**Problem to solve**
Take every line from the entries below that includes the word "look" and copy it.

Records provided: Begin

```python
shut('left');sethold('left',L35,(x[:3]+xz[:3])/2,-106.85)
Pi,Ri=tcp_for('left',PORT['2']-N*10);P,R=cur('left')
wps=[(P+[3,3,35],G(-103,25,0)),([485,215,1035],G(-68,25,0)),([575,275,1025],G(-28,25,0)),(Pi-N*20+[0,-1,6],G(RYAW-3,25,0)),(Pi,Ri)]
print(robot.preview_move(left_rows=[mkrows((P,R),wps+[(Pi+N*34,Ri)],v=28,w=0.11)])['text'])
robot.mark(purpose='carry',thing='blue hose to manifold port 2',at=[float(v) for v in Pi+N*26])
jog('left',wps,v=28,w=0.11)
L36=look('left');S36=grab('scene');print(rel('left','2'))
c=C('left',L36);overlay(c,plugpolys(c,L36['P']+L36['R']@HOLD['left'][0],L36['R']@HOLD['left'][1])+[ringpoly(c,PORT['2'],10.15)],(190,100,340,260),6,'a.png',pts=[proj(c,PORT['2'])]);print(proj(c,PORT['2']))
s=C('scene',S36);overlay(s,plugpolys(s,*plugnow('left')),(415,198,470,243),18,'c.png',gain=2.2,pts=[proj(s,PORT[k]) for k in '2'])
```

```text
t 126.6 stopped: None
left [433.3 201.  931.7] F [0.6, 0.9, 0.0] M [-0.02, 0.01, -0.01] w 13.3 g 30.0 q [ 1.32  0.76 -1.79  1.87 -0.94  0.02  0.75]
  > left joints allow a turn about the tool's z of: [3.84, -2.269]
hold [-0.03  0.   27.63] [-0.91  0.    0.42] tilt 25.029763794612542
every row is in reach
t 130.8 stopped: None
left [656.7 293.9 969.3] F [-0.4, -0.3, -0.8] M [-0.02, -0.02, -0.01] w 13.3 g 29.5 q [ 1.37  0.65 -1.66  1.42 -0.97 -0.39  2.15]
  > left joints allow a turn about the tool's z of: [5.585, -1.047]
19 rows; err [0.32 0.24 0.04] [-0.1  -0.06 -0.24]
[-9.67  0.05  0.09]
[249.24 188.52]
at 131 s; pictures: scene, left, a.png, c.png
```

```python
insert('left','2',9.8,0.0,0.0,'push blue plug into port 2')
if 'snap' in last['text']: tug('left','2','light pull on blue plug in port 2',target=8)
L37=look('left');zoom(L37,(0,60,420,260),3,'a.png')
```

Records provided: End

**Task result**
L36=look('left');S36=grab('scene');print(rel('left','2'))
L37=look('left');zoom(L37,(0,60,420,260),3,'a.png')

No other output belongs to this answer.